Experts have been asking why this reversal has happened even though cars have become safer with features such as electronic stability control and anti-lock brakes. Furthermore, advocacy groups have worked to raise awareness about issues such as using seat belts and driving under the influence. According to the National Highway Traffic Safety Administration, deaths as a result of distracted driving across all age groups rose 8.8 percent in 2015. Other factors that were significant in causing accidents were speeding, not wearing seat belts and impaired driving.
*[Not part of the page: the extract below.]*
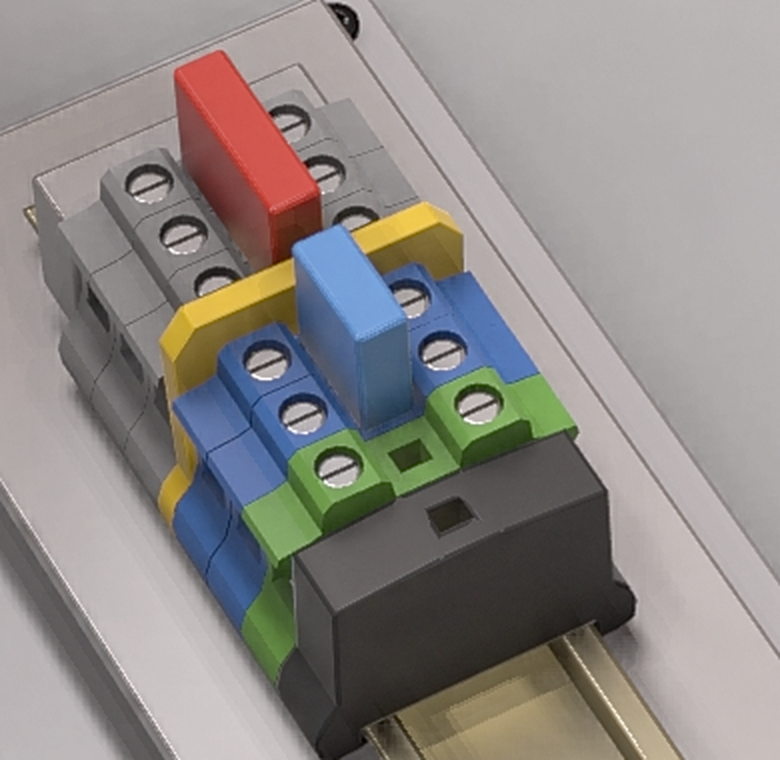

One solution is to continue raising awareness in the general public about these dangers and the element of human error in motor vehicle accidents. Another is for parents to model safe driving behaviors for their children. This includes avoiding distractions like cellphones.

Nonfatal auto accidents can still have a high personal and monetary cost. While a severely injured person might expect compensation from insurance companies, the amount offered may not be enough. When the accident has been caused by the negligence of another driver, the victim might want to meet with an attorney to see if filing a personal injury lawsuit filed against the at-fault motorist would be an advisable course of action.